Quando se destaca o carinho que ela demonstra por São Paulo, é inevitável pensar nas “Marinas” do Norte — sem recursos para viajar de avião e sem uma estrada como a BR-319 que lhes permita chegar à capital paulista e construir oportunidades.
Ela afirma que São Paulo “transforma e preserva”. Mas onde está essa preservação? Pelo que se observa, a maior preservação ambiental está aqui, no Amazonas.
Também menciona que São Paulo é um vetor estratégico para a transformação do país. E a floresta em pé do Amazonas, qual é o seu papel nesse processo? Aqui, temos os piores IDHs.
A própria ministra relata que, em São Paulo, conseguiu superar um diagnóstico de falta de perspectiva de vida. Não há dúvida de que sua trajetória é exemplar para outras regiões e países. Mas, diante disso, surge uma questão: por que dificultar que seus conterrâneos tenham a mesma chance de buscar uma “esperança de vida” em outras regiões do Brasil?
Sei que esteve 14 anos fora do governo, mas também é fato que ocupou o Ministério do Meio Ambiente em duas ocasiões. Outro ponto relevante: ao se candidatar por São Paulo, passa a impressão de que sua atuação, muitas vezes vista como restritiva para a Região Norte, encontra apoio no eleitorado paulista, mas gera insatisfação em sua terra natal, o Acre, e em outros estados da região.

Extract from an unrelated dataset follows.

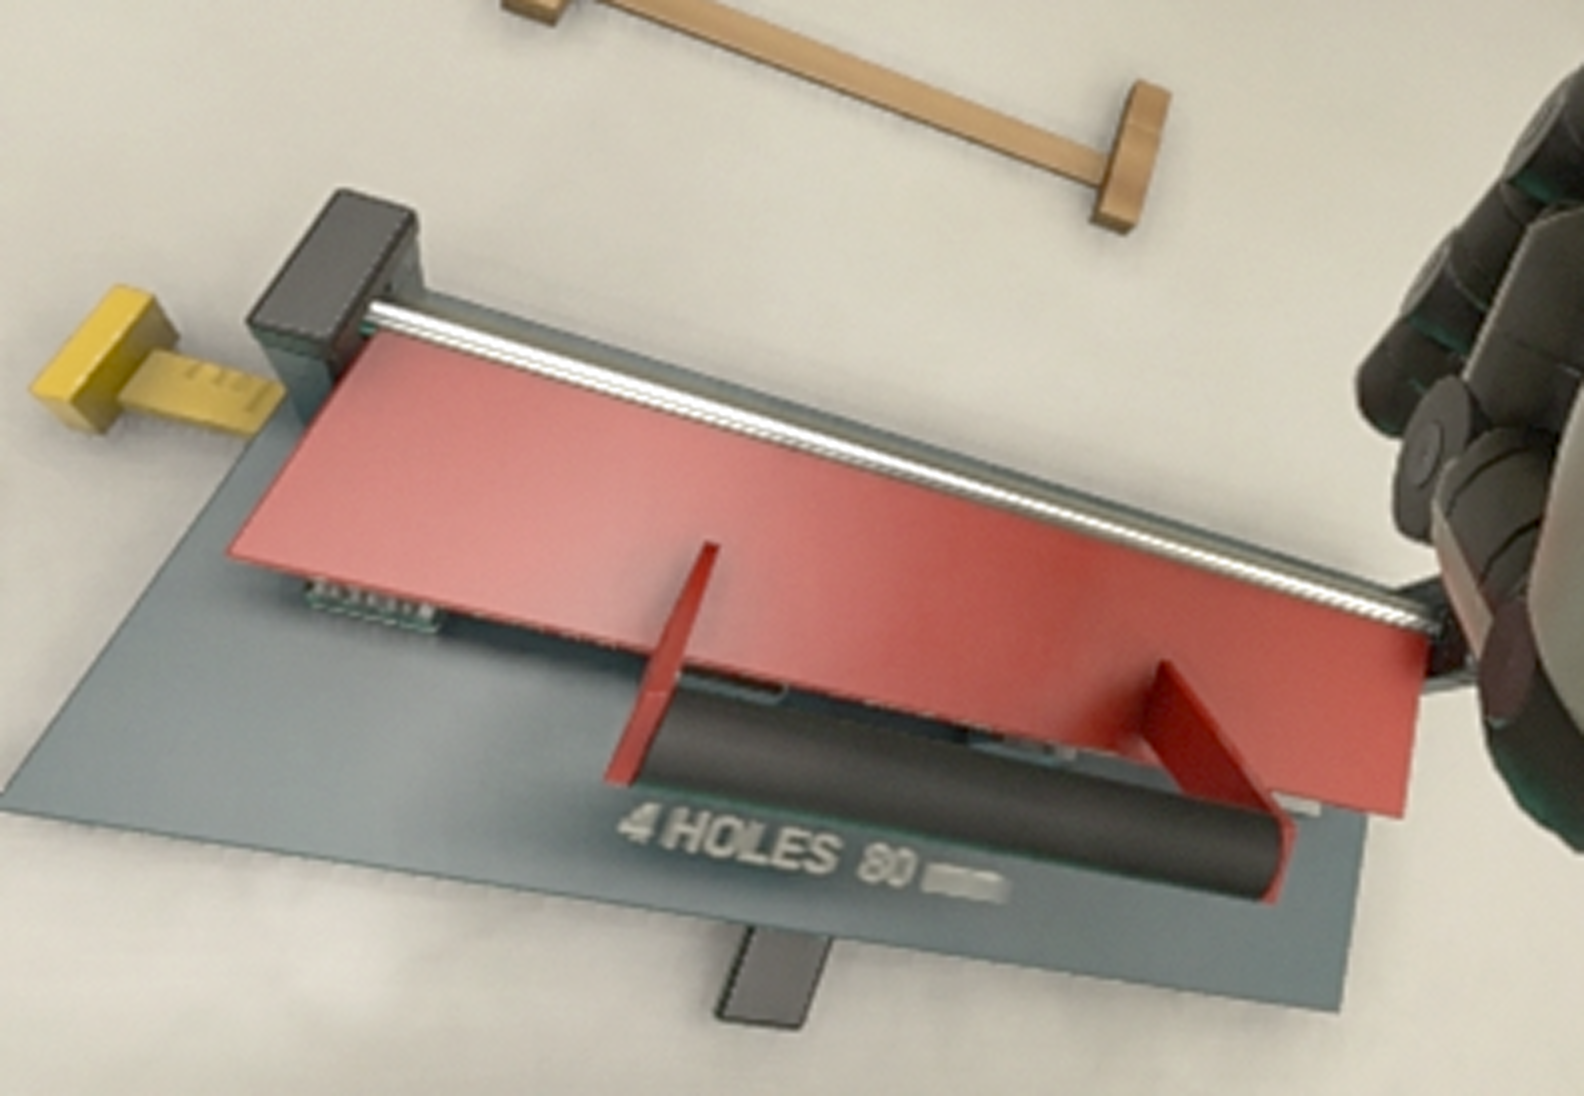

Fica um apelo: não defenda interesses de países que já desmataram seus territórios e agora impõem restrições que podem condenar populações ao atraso.
Lute para que as mulheres do Norte tenham as mesmas oportunidades que a senhora teve. A senhora sabe que existem tecnologias, como satélites, capazes de monitorar e punir irregularidades ambientais ao longo da BR-319. O asfaltamento não derrubará nenhuma árvore.
Defende a recuperação de áreas degradadas no Norte — o que é importante —, mas é legítimo questionar: e as áreas degradadas de São Paulo? E da Europa? Eles podem continuar destruindo. Isso é brincar com meu povo do Amazonas.
É preciso equilíbrio. Caso contrário, corre-se o risco de cometer injustiça justamente com a própria origem.